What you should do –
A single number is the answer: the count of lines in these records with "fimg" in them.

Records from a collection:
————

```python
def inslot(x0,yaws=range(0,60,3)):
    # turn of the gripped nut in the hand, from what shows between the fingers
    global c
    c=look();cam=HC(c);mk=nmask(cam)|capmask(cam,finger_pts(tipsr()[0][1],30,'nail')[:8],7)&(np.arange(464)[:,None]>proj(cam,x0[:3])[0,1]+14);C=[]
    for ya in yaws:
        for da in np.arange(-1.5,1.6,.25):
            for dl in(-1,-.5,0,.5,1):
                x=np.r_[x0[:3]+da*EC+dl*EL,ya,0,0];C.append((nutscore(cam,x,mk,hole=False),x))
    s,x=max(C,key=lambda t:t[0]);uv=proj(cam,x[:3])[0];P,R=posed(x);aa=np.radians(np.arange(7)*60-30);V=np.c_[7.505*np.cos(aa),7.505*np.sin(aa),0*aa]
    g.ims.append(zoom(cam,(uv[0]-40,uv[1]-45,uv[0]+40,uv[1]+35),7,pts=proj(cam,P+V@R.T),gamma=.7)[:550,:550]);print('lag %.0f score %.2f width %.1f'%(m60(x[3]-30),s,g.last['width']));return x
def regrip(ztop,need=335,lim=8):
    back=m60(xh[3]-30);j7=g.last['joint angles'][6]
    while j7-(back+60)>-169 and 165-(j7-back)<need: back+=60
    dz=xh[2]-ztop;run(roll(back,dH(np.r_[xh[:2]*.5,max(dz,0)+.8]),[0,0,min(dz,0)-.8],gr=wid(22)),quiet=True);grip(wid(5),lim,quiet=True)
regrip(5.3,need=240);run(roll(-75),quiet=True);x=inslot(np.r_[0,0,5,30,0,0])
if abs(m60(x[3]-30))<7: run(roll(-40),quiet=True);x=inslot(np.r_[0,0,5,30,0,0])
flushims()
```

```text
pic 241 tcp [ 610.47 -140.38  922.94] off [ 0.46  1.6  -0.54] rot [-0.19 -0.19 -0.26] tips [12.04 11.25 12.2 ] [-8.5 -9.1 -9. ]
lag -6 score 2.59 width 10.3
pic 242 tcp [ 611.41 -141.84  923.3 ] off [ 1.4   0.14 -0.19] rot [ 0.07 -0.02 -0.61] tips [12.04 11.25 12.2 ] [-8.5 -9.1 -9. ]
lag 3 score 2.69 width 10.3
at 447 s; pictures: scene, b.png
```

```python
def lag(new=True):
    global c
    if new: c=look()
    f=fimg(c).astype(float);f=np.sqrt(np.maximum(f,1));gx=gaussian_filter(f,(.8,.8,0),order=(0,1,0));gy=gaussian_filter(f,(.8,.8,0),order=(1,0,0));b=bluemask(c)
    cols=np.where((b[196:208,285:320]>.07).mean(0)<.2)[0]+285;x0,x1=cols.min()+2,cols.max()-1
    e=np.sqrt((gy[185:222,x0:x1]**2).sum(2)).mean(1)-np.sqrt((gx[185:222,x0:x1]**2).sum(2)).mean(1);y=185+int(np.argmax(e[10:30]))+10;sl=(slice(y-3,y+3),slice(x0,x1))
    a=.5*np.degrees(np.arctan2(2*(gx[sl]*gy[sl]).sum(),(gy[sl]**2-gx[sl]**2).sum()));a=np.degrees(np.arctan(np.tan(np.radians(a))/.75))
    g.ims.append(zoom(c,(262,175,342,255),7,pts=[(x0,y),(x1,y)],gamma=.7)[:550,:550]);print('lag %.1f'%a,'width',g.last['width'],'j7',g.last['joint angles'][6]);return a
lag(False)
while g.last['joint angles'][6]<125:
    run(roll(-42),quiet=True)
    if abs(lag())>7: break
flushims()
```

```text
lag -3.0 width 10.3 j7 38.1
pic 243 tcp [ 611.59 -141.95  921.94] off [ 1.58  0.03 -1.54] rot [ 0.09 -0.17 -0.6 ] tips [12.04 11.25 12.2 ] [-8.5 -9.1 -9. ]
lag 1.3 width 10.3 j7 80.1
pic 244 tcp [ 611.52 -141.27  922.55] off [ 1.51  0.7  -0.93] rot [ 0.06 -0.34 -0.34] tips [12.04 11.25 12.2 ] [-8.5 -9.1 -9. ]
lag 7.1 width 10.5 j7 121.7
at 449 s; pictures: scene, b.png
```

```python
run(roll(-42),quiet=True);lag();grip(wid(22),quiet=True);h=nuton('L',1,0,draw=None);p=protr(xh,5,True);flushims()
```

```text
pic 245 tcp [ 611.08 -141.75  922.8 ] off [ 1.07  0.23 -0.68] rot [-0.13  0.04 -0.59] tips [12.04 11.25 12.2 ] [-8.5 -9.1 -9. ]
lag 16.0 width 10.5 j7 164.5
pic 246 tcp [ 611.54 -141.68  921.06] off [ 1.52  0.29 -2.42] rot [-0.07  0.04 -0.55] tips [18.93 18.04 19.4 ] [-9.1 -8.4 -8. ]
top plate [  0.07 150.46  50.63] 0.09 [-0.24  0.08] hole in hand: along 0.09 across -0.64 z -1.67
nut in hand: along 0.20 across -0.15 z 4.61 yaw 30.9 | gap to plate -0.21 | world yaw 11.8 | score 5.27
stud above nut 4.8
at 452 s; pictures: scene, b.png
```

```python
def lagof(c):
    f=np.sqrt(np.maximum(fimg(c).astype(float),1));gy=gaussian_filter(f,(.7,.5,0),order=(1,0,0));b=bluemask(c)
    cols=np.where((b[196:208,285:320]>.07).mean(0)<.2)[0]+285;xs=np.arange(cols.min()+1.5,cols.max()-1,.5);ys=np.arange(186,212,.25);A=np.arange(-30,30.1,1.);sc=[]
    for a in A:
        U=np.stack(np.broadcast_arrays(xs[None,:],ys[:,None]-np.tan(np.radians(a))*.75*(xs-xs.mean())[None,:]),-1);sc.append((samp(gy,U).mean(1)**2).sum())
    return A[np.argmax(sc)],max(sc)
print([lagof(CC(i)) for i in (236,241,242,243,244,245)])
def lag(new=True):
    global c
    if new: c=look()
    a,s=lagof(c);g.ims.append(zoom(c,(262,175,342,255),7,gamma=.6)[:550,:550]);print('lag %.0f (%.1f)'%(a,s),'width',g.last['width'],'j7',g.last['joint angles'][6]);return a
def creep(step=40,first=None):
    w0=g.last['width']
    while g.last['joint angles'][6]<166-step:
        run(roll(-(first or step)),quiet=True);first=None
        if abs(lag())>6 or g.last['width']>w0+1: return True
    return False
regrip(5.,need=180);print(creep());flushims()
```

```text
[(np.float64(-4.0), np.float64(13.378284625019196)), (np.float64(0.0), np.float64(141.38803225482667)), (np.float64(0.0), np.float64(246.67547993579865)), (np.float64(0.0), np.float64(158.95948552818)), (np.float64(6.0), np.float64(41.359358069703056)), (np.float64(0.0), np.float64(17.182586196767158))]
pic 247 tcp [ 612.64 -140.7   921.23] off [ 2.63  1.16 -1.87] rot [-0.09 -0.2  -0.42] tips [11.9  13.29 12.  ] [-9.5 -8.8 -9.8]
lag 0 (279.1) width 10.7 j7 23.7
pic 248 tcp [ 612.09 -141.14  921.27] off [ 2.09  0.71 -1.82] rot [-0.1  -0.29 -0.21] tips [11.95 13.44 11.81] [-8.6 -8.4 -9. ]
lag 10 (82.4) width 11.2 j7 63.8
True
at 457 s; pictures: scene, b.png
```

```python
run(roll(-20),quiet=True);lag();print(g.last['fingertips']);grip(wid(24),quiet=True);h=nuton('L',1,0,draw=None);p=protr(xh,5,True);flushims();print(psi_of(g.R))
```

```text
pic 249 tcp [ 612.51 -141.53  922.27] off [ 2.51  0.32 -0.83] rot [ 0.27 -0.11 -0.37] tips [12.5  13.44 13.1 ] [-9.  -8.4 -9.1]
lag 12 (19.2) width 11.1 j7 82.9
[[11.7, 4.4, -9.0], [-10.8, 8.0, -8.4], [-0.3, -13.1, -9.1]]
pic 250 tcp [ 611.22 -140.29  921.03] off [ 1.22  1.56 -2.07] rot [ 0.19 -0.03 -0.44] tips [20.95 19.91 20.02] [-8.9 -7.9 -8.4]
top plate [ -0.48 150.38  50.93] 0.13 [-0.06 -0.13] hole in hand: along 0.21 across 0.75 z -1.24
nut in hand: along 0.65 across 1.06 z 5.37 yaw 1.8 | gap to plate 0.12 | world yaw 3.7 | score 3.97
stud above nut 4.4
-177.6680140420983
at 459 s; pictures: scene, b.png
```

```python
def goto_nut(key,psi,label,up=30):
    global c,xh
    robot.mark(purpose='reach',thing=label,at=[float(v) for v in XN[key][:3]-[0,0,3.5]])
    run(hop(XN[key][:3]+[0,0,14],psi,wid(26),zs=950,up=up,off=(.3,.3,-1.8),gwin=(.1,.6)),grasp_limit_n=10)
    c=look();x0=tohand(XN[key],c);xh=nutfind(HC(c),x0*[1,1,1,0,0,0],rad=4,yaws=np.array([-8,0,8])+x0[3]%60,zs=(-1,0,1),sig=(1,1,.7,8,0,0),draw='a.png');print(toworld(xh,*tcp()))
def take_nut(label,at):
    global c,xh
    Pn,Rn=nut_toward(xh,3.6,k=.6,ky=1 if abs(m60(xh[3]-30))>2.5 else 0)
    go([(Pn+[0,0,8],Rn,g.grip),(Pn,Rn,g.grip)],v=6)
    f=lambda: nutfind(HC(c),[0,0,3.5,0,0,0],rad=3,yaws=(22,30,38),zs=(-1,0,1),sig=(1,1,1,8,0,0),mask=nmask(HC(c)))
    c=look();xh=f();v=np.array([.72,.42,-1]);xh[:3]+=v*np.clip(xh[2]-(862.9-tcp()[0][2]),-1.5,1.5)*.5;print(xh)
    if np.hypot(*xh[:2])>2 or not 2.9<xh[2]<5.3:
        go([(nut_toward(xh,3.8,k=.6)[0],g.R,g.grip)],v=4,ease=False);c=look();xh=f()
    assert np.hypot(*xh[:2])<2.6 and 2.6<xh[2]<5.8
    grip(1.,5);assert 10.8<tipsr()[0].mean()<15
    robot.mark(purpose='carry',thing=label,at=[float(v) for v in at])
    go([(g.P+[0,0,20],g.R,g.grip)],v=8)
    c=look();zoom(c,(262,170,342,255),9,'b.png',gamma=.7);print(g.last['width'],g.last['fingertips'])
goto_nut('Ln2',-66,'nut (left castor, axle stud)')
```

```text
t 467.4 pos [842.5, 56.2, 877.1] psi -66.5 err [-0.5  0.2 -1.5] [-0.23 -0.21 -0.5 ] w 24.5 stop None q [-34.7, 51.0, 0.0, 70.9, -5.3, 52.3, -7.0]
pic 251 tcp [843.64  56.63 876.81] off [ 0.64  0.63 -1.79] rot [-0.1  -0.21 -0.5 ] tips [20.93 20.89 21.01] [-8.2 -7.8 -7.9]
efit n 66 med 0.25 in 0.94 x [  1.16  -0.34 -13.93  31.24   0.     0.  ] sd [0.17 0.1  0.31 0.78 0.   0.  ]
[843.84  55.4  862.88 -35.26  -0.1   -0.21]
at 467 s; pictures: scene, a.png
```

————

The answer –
2